Tip search for retired teacher Lesley Trotter to continue for weeks
Queensland police have discontinued the search for Lesley Trotter at the Swanbank landfill site. Photo: AAP/Queensland Police
A week-long search of a tip for missing woman Lesley Trotter’s remains has been hampered by bad weather and will continue for several weeks, with just a 10th of rubbish quarantined searched.
Ms Trotter vanished from the inner Brisbane suburb of Toowong on March 28.
Her mobile phone and wallet were found in her unit and her car was still in the garage.
Investigators believe 78-year-old Ms Trotter was killed the night she went missing and her remains were hidden in a wheelie bin, which was compacted by rubbish collectors and freighted to two massive landfill sites.

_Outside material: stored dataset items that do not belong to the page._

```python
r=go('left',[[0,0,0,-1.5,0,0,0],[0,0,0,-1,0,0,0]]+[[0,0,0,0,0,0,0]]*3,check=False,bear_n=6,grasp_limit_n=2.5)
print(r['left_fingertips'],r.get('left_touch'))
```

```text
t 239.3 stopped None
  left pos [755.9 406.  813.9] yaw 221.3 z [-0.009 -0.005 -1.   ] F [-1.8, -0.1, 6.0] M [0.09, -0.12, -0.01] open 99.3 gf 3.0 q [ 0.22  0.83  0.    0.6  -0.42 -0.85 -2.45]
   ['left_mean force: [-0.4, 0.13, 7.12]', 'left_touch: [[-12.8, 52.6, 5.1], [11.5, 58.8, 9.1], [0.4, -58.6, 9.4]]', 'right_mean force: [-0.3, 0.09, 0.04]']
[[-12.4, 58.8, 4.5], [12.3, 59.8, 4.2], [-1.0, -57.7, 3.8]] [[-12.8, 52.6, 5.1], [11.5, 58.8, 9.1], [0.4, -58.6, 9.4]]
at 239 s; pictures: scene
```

The search started on April 18 but was stopped as wet weather and high winds hampered efforts at the Swanbank tip, near Ipswich, earlier this week.
Queensland Police said the search would continue for several weeks and would depend on the weather.
“Aerial drone mapping indicates 12.7 per cent of the rubbish that was quarantined has been searched,” police said on Thursday.
Investigators said they would comb through up to 200 tonnes of rubbish a day at landfill sites in the search for the retired teacher.
Police were confident the quarantined rubbish they were searching is from the vicinity of Ms Trotter’s home, saying they had located paperwork belonging to a resident in a nearby street, “which indicates search efforts are concentrated in the right area”.
The search is in its seventh day, with homicide, crime scene, disaster victim identification detectives and frontline officers scouring the site, with help from the Australian Defence Force.
The search started on April 18 and was temporarily halted due to wet weather and high winds this week.
Investigators continued to run extensive inquiries in relation to Ms Trotter’s death.